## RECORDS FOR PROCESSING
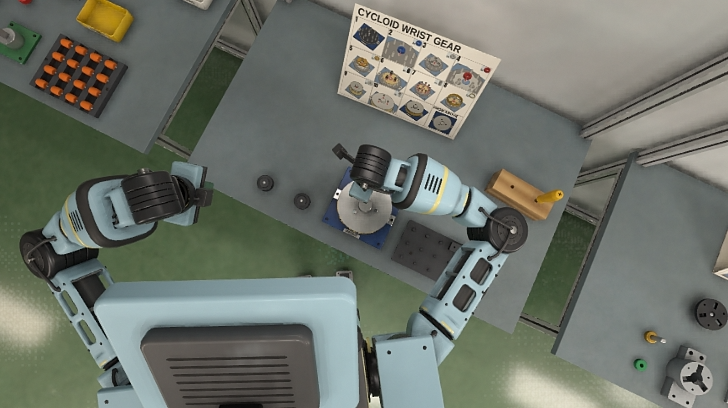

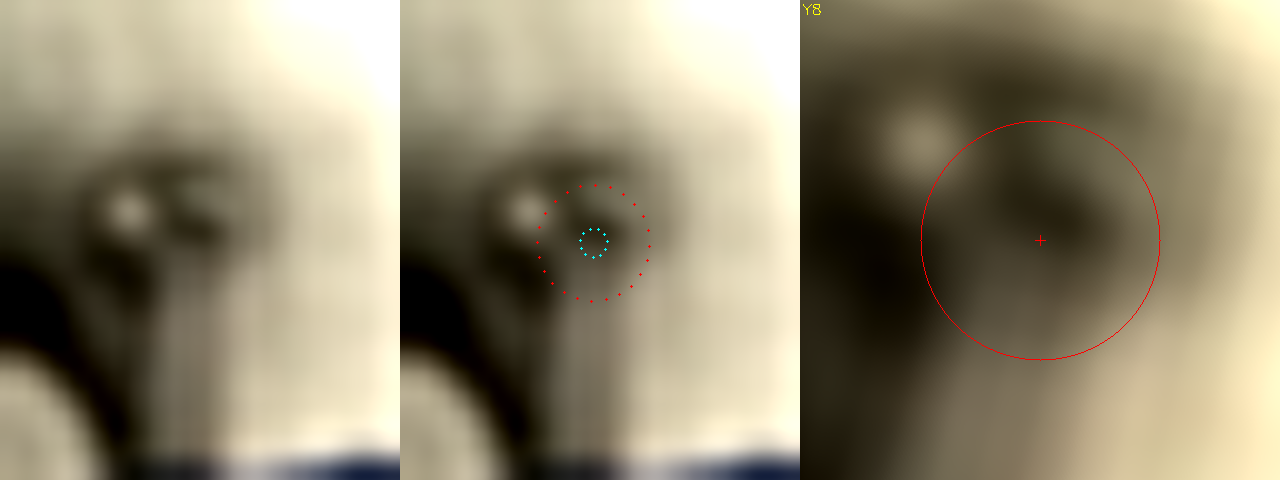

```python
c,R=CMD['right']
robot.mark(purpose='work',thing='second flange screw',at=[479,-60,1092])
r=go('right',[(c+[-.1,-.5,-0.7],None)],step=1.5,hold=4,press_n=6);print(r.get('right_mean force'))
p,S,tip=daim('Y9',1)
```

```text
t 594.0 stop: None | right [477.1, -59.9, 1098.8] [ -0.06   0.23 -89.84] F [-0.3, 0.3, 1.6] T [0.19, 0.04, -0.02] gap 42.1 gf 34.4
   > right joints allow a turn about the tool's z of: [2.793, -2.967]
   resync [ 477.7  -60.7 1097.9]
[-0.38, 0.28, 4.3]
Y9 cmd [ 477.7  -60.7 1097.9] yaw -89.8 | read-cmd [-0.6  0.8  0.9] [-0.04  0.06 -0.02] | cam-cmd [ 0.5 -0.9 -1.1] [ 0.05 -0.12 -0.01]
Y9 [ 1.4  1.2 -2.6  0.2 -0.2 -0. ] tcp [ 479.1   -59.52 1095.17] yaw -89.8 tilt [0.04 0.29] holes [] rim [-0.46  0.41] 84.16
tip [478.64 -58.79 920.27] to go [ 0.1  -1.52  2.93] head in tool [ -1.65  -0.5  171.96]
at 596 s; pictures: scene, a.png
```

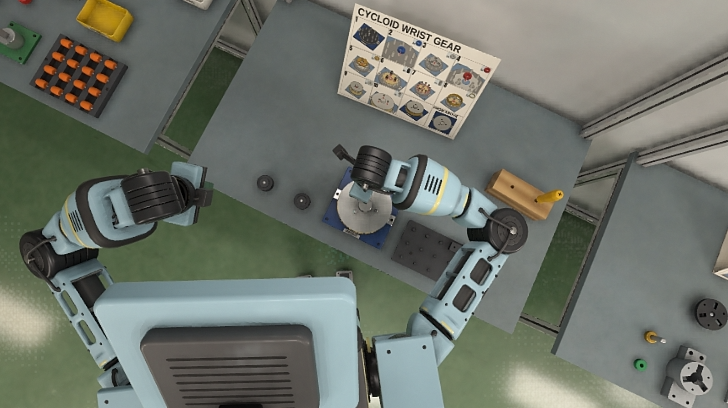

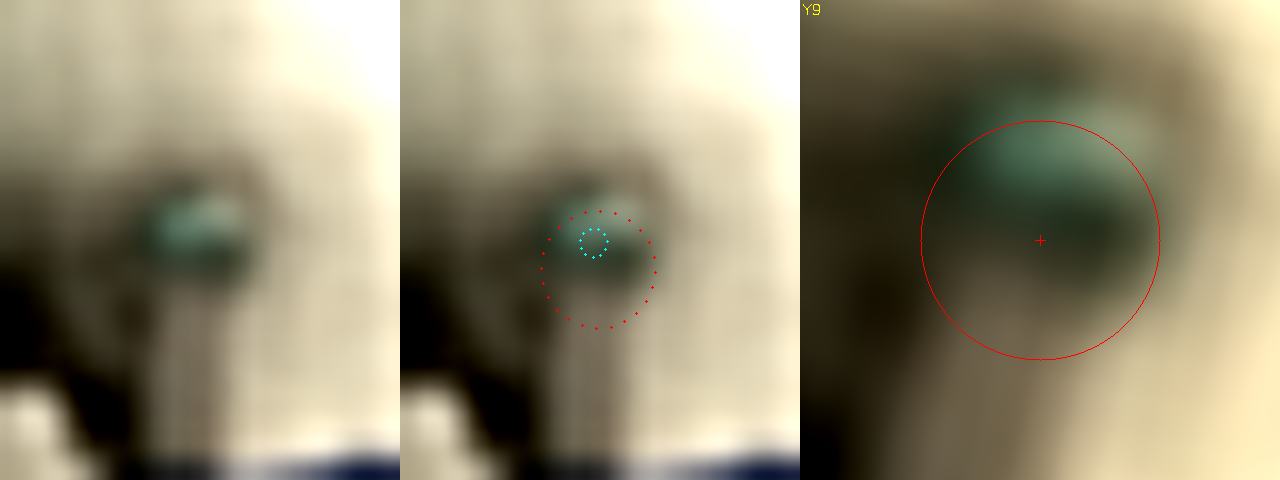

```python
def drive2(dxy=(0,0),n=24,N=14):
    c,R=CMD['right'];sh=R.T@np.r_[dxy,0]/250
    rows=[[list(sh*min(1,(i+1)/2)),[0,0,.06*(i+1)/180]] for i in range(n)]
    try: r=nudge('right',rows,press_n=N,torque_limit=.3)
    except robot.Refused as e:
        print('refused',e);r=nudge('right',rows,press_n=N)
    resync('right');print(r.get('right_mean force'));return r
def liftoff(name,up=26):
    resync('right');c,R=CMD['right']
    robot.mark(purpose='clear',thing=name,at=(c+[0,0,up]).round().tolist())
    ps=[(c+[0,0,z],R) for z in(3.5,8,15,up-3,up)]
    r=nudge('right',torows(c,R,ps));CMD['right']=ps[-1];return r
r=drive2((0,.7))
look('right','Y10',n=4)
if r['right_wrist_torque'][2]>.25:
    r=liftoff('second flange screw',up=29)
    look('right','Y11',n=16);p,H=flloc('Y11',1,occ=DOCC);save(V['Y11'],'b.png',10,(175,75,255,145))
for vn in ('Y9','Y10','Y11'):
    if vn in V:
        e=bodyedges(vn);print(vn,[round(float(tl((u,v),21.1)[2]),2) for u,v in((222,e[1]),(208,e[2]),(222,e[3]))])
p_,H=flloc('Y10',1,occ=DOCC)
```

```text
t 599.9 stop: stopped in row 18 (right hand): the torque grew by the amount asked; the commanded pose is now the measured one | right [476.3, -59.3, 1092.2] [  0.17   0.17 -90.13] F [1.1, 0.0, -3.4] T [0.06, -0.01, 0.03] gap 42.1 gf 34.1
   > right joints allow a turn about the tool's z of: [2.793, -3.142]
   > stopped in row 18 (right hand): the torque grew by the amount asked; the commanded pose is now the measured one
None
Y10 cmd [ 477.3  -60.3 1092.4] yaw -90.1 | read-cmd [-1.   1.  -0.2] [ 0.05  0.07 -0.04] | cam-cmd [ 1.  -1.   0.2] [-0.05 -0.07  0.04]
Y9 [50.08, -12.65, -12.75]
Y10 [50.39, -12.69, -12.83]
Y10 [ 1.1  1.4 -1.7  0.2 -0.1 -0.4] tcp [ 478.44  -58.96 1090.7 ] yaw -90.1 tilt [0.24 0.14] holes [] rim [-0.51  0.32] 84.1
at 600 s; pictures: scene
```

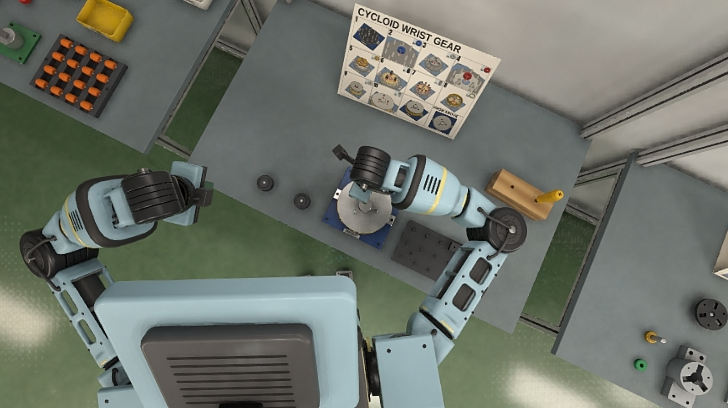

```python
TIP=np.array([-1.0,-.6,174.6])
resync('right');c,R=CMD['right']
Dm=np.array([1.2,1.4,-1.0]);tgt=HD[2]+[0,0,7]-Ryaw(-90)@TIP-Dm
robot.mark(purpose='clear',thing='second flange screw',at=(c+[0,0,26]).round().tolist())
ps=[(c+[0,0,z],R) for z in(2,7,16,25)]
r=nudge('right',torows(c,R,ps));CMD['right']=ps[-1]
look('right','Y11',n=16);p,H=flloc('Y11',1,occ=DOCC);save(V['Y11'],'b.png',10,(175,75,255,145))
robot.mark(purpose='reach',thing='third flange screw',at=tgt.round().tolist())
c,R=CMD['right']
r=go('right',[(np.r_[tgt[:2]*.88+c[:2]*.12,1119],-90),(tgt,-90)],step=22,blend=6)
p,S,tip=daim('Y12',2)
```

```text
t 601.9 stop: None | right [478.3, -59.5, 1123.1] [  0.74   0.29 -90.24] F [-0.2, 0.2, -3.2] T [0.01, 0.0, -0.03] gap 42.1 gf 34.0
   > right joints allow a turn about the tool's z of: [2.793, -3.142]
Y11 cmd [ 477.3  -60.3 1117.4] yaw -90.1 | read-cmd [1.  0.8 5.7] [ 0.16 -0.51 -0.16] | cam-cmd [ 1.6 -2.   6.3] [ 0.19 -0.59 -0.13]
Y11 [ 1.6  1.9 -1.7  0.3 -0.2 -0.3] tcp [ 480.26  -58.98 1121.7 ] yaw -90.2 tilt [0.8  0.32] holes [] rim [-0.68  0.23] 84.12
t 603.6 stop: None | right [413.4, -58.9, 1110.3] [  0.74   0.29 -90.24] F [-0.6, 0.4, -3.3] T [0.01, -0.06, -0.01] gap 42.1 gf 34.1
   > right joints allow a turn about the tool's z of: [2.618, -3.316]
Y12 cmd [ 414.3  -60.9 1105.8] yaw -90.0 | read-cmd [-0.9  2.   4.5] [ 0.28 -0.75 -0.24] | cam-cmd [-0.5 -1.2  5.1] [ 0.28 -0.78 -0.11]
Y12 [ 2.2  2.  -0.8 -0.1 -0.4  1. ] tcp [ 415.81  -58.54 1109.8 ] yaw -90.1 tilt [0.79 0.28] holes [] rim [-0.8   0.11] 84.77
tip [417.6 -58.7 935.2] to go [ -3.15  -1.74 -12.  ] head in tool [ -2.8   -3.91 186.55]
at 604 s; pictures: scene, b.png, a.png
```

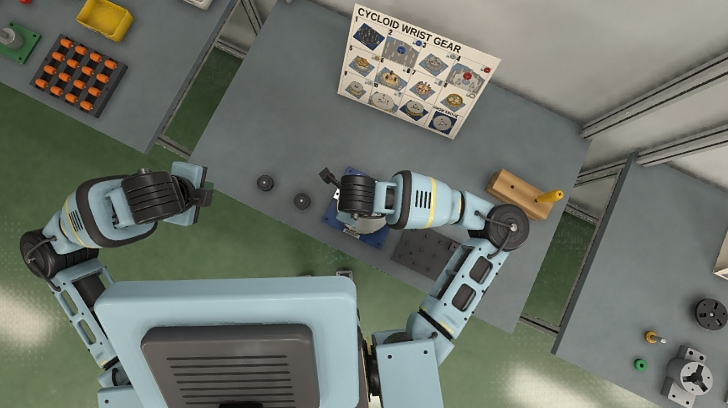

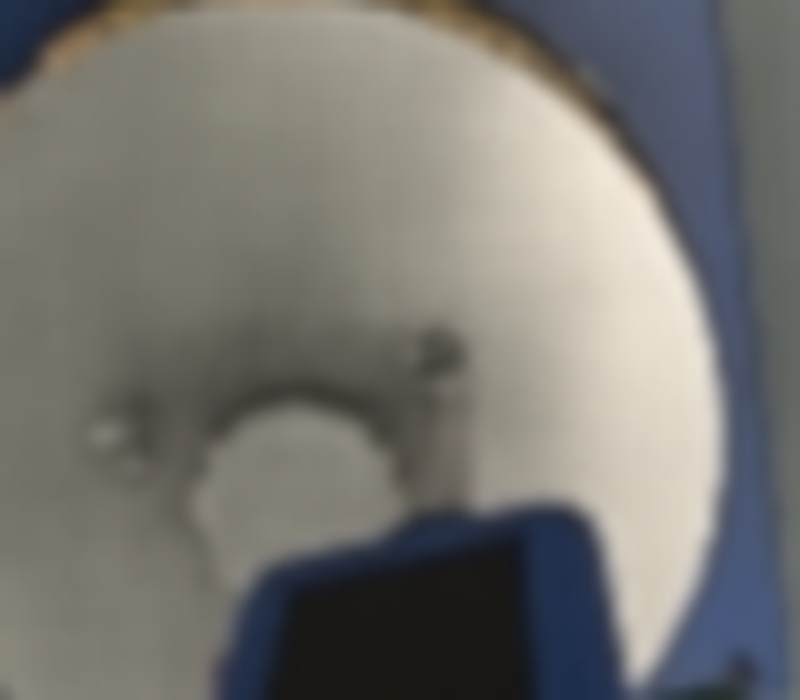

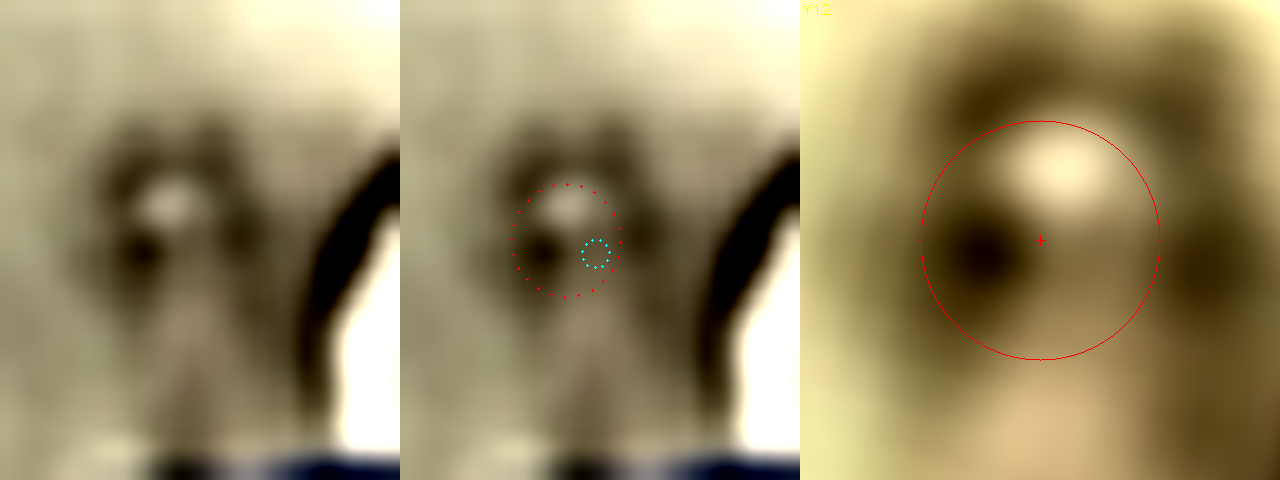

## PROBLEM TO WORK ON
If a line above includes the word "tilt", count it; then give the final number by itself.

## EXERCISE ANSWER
4